Who Wears the Pants: Your Kids or You?

Spoiled

Originally uploaded by brettitaya

Parenting is trial and error. You try and figure out what works and what doesn’t. Since I was pregnant with my first born, I have read every parenting book that has come out. I wanted to make sure that I was the best possible mother. As every parent, there have been mistakes that I have made, but I learned from them and tried to not repeat them again.

My sister called this morning saying that she is really upset with my ten-year old niece. She reprimanded her about something, and my niece started talking back and slamming things. Her fiancee and her told my niece to stop, and she kept doing it. My sister spanked her and my niece started yelling at her. She is sending her to sleepaway camp with equestrian lessons, and then throwing her a birthday party when she returns. I told her to cancel the birthday party because it’s too late to cancel the camp. She hesitated.

“Should I?”

“YES!”

She said that she knows I am right, but she would lose $100. I told her to lose the money, and make my niece pay for it doing extra chores and not getting her a birthday present. My sister said that she asked my daughter Isabelle, who is at her house, the following question:

“Do you know why Kayla got in trouble?”

“Yes, cause she talked back to her mommy,” Isabelle answered.

“Do you think that is bad?”

“Yes! Cebastian and I NEVER talk back to mommy because we would get in TONS of trouble.”

She said that she sees how different Cebastian and Isabelle are compared to her children, now that they are with her. My sister has never watched my kids. This is the first time she has ever had the with her for longer than a day, so she is finally seeing the differences on how her kids behave and mine. My niece and nephew don’t help her clean, talk back, and don’t respect her the way they should. Even with this, she gives them whatever they want and defends them when they are rude. When they are with me, they don’t act the same way. I used to think it was because children usually behave one way with their parents than they do with others, but it’s cause they no that I don’t play.

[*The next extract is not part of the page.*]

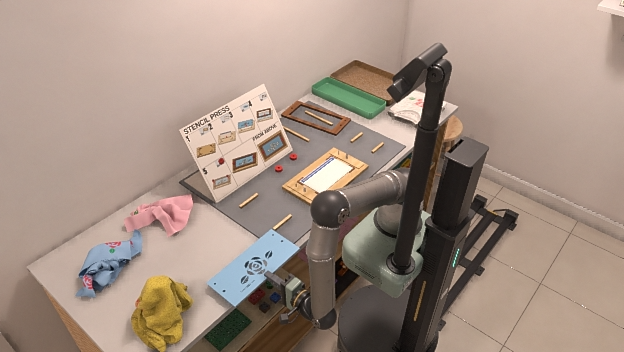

I told my sister that she needs to understand that she is not doing her children any justice by giving them everything they want, even when they don’t deserve it. If I were her, I would make that girl realize how it would be if she didn’t have everything that she has now. I know that I am a strict parent, but I want my children to not be brats, now and in the future. I hope my sister learns that as well and stops spoiling her children.

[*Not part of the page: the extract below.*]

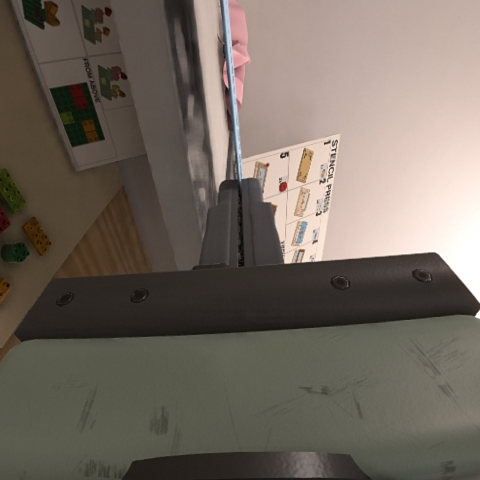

http://dcfemella.com/blog/wp-content/plugins/sociofluid/images/digg_16.png http://dcfemella.com/blog/wp-content/plugins/sociofluid/images/stumbleupon_16.png http://dcfemella.com/blog/wp-content/plugins/sociofluid/images/delicious_16.png http://dcfemella.com/blog/wp-content/plugins/sociofluid/images/google_16.png http://dcfemella.com/blog/wp-content/plugins/sociofluid/images/facebook_16.png

Related Posts:

  • I am with you 110%... although I imagine it's easier said than done! It's so easy for all us non-parents to sit here and preach that (not that I would)... but it means so much more when coming from a mom who's putting it into action. Rock on.
  • It's hard, but you have to do it. Guess what? Sister caved and is throwing my niece a $300 birthday party. She could see the "I can't believe you are going to still throw her a party" look on my face, so she quickly added that she won't be buying her a gift. Hmmmm $800 for summer camp + equestrian lessons, and then $300 for a party? Yeah, you're showing her whose boss. ;)
  • Parenting sounds WAY hard. I don't know what I'll do if my child isn't naturally sweet-tempered!
  • It's all instinct. You will get the hang of it. The first three years were hard cause my son was very strong willed, but now, parenting comes easy now. =) In the beginning it might be hard, but it's definitely rewarding.
  • As a father of young children I feel that to help your kids to be respectful and reasonable you need to start young. If you let them get away with things when they are young they will continue to expect the same as they get older; their reactions when they are older are much more difficult to deal with. My oldest daughter is also 10 and perhaps has a vary different personality - she would never do anything like this. When she was young though, as all my kids have, she tested my wife and I to see what she could get away with. We did not let her get away with things and did not cater to disrespect and bad behavior. We also always tried, and continue with all our kids, to give fair warnings with tangible punishments attached if they continue. While there are many things we can do to help teach our kids good behavior and respect - I have found that kids are who they are - and you cannot take that away from them. A bad kid does not alway mean bad parents and vise versa... in many cases though bad or weak parenting does not end well for the kids behavior...
  • @Robert Thank you so much for responding! You and I see eye to eye on this issue. You want to try and give your kids the tools that they need, even if they turn out not to be the best adult, at least you tried. I want my niece to be a wonderful adult, but she seems to be heading in the wrong direction. I am going to try and help my sister take hold of the situation before it takes a hold of her.